Exam preparation materials

V. TECHNOLOGY AND INTELLECTUAL DEVELOPMENTS 1750–1914

Economic, political and social changes occurred so rapidly in this 150 year period that is difficult to keep track of them all. The flow chart in section VII of this chapter provides a good outline of the causes and effects of these changes. Advances in power and transportation drove the Industrial Revolution. Steam provided consistent power for new factories. In transportation news, and millions of miles of rail lines were laid through out Europe, India, Africa, and throughout eastern Asia. This facilitated the movement of resources and manufactured goods. The new industrial world required large numbers of laborers. In the latter half of the nineteenth century, this need, along with the abolition of slavery, resulted in large-scale migrations around the world. Europeans and east Asians immigrated to the Americas, and south Indians moved into other British-controlled territories.

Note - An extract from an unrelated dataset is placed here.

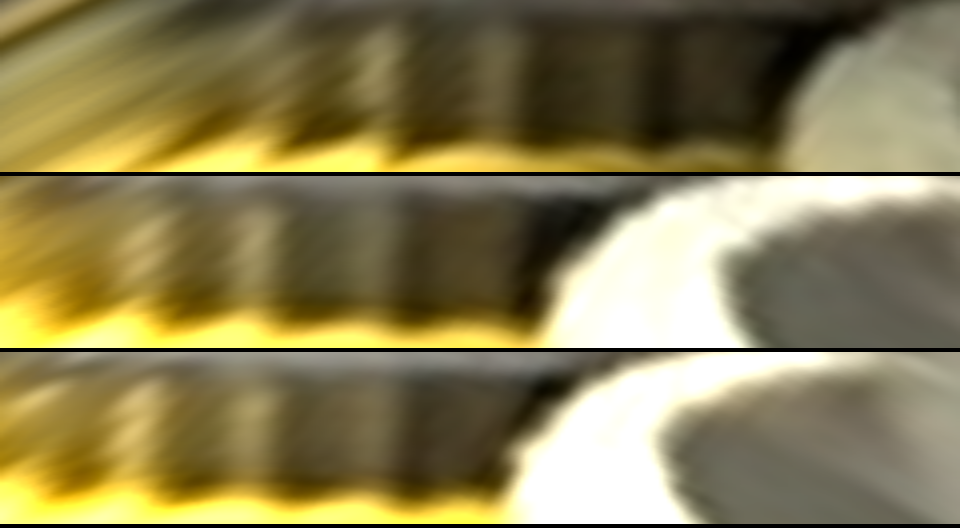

This rapidly transforming world also resulted in the creation of new forms of entertainment for the urban working-class, new literature and revolutionary new ideas, exhibitions, fairs and amusement parks, professional sports, as well as the first department stores with widely available consumer goods. Both English and Japanese women published novels, some of which were indictments of working class life. The rapid industrialization also created the need for new forms of job protection including unions and new ideas about the relationships between the social classes.

With industrialization came new imperialism and interactions. The arts and culture of Europe were influenced by contact with Asia and Africa, and new more modern forms developed. Meanwhile, the Japanese started to integrate Western styles into traditional art forms. The seemingly radical Impressionist period in nineteenth-century European painting was based on depictions of real life, while the modernist art movements included cubism, surrealism, and art nouveau.

New industrialization and imperialism also resulted in new reasons and new ways to make war. This period saw the development of automatic weapons, including the Maxim gun of the 1880s. The assembly line allowed for mass production of gasoline powered automobiles and eventually the first tanks, which led to the massive destruction wrought on the battle fields of World War I.